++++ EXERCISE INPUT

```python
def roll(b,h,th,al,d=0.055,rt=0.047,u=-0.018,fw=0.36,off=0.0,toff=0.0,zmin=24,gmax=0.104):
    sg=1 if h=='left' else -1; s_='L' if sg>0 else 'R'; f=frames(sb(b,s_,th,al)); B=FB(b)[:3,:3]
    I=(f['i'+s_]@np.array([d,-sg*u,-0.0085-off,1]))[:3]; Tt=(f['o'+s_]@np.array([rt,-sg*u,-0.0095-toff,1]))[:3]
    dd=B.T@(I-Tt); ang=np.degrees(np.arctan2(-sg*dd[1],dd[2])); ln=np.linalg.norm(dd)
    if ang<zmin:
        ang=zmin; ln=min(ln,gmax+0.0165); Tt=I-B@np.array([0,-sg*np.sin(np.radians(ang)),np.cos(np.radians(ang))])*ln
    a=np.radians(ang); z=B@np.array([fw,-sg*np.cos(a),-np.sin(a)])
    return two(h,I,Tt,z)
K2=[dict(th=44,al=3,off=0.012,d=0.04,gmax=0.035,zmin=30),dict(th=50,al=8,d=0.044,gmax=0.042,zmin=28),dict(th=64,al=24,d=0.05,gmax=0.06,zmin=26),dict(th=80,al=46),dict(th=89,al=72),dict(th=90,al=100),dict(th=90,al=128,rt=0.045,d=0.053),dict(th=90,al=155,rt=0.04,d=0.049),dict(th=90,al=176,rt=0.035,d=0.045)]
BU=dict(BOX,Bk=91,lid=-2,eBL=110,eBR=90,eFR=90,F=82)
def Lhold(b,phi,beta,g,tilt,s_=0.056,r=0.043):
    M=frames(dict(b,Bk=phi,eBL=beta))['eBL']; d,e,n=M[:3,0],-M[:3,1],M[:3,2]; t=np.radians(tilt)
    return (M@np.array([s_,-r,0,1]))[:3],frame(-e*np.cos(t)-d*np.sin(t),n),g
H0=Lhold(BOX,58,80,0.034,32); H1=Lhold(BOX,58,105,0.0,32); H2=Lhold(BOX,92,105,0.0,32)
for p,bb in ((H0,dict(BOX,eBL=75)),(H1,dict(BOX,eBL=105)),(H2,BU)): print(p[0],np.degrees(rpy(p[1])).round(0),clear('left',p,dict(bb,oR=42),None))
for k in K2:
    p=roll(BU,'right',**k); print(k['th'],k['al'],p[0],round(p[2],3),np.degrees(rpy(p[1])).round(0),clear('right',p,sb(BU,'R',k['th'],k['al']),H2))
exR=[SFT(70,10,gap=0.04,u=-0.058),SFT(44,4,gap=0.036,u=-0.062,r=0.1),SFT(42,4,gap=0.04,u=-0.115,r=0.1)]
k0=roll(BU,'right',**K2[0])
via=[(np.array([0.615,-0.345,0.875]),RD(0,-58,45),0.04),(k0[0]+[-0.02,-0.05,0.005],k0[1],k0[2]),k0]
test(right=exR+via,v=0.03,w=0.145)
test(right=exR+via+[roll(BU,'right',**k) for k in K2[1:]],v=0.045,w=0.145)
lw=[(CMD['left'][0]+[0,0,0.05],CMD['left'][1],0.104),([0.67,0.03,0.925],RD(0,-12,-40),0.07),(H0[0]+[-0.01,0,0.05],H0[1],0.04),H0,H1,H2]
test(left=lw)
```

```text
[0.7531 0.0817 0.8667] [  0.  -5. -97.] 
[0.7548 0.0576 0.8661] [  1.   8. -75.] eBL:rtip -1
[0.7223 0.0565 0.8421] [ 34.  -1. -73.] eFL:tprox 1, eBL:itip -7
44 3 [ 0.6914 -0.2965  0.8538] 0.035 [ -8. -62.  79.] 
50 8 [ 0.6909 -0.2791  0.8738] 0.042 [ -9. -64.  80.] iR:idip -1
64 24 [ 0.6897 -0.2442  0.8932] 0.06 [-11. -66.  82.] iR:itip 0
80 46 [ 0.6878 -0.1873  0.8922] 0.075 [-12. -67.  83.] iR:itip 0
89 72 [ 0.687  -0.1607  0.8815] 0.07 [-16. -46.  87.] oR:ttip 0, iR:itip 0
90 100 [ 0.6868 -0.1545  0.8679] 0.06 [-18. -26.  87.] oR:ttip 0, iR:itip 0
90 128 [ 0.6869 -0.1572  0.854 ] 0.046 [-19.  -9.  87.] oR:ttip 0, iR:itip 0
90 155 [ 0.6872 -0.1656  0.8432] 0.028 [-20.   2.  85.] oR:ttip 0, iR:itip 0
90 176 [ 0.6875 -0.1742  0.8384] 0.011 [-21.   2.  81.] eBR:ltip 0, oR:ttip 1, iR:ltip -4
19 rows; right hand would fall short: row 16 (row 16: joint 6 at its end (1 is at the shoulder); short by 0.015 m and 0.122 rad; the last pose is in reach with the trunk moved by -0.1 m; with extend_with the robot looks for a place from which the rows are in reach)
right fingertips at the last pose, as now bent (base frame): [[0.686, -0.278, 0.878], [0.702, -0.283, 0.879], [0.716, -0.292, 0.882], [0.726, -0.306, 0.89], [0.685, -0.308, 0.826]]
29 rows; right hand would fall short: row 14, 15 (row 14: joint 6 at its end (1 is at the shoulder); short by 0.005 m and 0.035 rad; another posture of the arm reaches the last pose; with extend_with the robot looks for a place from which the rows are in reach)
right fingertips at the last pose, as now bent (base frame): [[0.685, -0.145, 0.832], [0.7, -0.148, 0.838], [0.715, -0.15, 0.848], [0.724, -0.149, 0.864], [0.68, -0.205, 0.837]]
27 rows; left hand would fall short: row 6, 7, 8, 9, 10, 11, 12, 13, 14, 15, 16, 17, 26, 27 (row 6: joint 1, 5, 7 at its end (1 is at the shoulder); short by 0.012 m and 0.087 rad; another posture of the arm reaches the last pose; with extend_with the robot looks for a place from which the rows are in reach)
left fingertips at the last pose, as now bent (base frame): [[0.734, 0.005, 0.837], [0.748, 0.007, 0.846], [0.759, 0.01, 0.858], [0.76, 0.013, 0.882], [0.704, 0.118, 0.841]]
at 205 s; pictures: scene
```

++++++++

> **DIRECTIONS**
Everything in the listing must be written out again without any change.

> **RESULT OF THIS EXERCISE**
```python
def roll(b,h,th,al,d=0.055,rt=0.047,u=-0.018,fw=0.36,off=0.0,toff=0.0,zmin=24,gmax=0.104):
    sg=1 if h=='left' else -1; s_='L' if sg>0 else 'R'; f=frames(sb(b,s_,th,al)); B=FB(b)[:3,:3]
    I=(f['i'+s_]@np.array([d,-sg*u,-0.0085-off,1]))[:3]; Tt=(f['o'+s_]@np.array([rt,-sg*u,-0.0095-toff,1]))[:3]
    dd=B.T@(I-Tt); ang=np.degrees(np.arctan2(-sg*dd[1],dd[2])); ln=np.linalg.norm(dd)
    if ang<zmin:
        ang=zmin; ln=min(ln,gmax+0.0165); Tt=I-B@np.array([0,-sg*np.sin(np.radians(ang)),np.cos(np.radians(ang))])*ln
    a=np.radians(ang); z=B@np.array([fw,-sg*np.cos(a),-np.sin(a)])
    return two(h,I,Tt,z)
K2=[dict(th=44,al=3,off=0.012,d=0.04,gmax=0.035,zmin=30),dict(th=50,al=8,d=0.044,gmax=0.042,zmin=28),dict(th=64,al=24,d=0.05,gmax=0.06,zmin=26),dict(th=80,al=46),dict(th=89,al=72),dict(th=90,al=100),dict(th=90,al=128,rt=0.045,d=0.053),dict(th=90,al=155,rt=0.04,d=0.049),dict(th=90,al=176,rt=0.035,d=0.045)]
BU=dict(BOX,Bk=91,lid=-2,eBL=110,eBR=90,eFR=90,F=82)
def Lhold(b,phi,beta,g,tilt,s_=0.056,r=0.043):
    M=frames(dict(b,Bk=phi,eBL=beta))['eBL']; d,e,n=M[:3,0],-M[:3,1],M[:3,2]; t=np.radians(tilt)
    return (M@np.array([s_,-r,0,1]))[:3],frame(-e*np.cos(t)-d*np.sin(t),n),g
H0=Lhold(BOX,58,80,0.034,32); H1=Lhold(BOX,58,105,0.0,32); H2=Lhold(BOX,92,105,0.0,32)
for p,bb in ((H0,dict(BOX,eBL=75)),(H1,dict(BOX,eBL=105)),(H2,BU)): print(p[0],np.degrees(rpy(p[1])).round(0),clear('left',p,dict(bb,oR=42),None))
for k in K2:
    p=roll(BU,'right',**k); print(k['th'],k['al'],p[0],round(p[2],3),np.degrees(rpy(p[1])).round(0),clear('right',p,sb(BU,'R',k['th'],k['al']),H2))
exR=[SFT(70,10,gap=0.04,u=-0.058),SFT(44,4,gap=0.036,u=-0.062,r=0.1),SFT(42,4,gap=0.04,u=-0.115,r=0.1)]
k0=roll(BU,'right',**K2[0])
via=[(np.array([0.615,-0.345,0.875]),RD(0,-58,45),0.04),(k0[0]+[-0.02,-0.05,0.005],k0[1],k0[2]),k0]
test(right=exR+via,v=0.03,w=0.145)
test(right=exR+via+[roll(BU,'right',**k) for k in K2[1:]],v=0.045,w=0.145)
lw=[(CMD['left'][0]+[0,0,0.05],CMD['left'][1],0.104),([0.67,0.03,0.925],RD(0,-12,-40),0.07),(H0[0]+[-0.01,0,0.05],H0[1],0.04),H0,H1,H2]
test(left=lw)
```

```text
[0.7531 0.0817 0.8667] [  0.  -5. -97.] 
[0.7548 0.0576 0.8661] [  1.   8. -75.] eBL:rtip -1
[0.7223 0.0565 0.8421] [ 34.  -1. -73.] eFL:tprox 1, eBL:itip -7
44 3 [ 0.6914 -0.2965  0.8538] 0.035 [ -8. -62.  79.] 
50 8 [ 0.6909 -0.2791  0.8738] 0.042 [ -9. -64.  80.] iR:idip -1
64 24 [ 0.6897 -0.2442  0.8932] 0.06 [-11. -66.  82.] iR:itip 0
80 46 [ 0.6878 -0.1873  0.8922] 0.075 [-12. -67.  83.] iR:itip 0
89 72 [ 0.687  -0.1607  0.8815] 0.07 [-16. -46.  87.] oR:ttip 0, iR:itip 0
90 100 [ 0.6868 -0.1545  0.8679] 0.06 [-18. -26.  87.] oR:ttip 0, iR:itip 0
90 128 [ 0.6869 -0.1572  0.854 ] 0.046 [-19.  -9.  87.] oR:ttip 0, iR:itip 0
90 155 [ 0.6872 -0.1656  0.8432] 0.028 [-20.   2.  85.] oR:ttip 0, iR:itip 0
90 176 [ 0.6875 -0.1742  0.8384] 0.011 [-21.   2.  81.] eBR:ltip 0, oR:ttip 1, iR:ltip -4
19 rows; right hand would fall short: row 16 (row 16: joint 6 at its end (1 is at the shoulder); short by 0.015 m and 0.122 rad; the last pose is in reach with the trunk moved by -0.1 m; with extend_with the robot looks for a place from which the rows are in reach)
right fingertips at the last pose, as now bent (base frame): [[0.686, -0.278, 0.878], [0.702, -0.283, 0.879], [0.716, -0.292, 0.882], [0.726, -0.306, 0.89], [0.685, -0.308, 0.826]]
29 rows; right hand would fall short: row 14, 15 (row 14: joint 6 at its end (1 is at the shoulder); short by 0.005 m and 0.035 rad; another posture of the arm reaches the last pose; with extend_with the robot looks for a place from which the rows are in reach)
right fingertips at the last pose, as now bent (base frame): [[0.685, -0.145, 0.832], [0.7, -0.148, 0.838], [0.715, -0.15, 0.848], [0.724, -0.149, 0.864], [0.68, -0.205, 0.837]]
27 rows; left hand would fall short: row 6, 7, 8, 9, 10, 11, 12, 13, 14, 15, 16, 17, 26, 27 (row 6: joint 1, 5, 7 at its end (1 is at the shoulder); short by 0.012 m and 0.087 rad; another posture of the arm reaches the last pose; with extend_with the robot looks for a place from which the rows are in reach)
left fingertips at the last pose, as now bent (base frame): [[0.734, 0.005, 0.837], [0.748, 0.007, 0.846], [0.759, 0.01, 0.858], [0.76, 0.013, 0.882], [0.704, 0.118, 0.841]]
at 205 s; pictures: scene
```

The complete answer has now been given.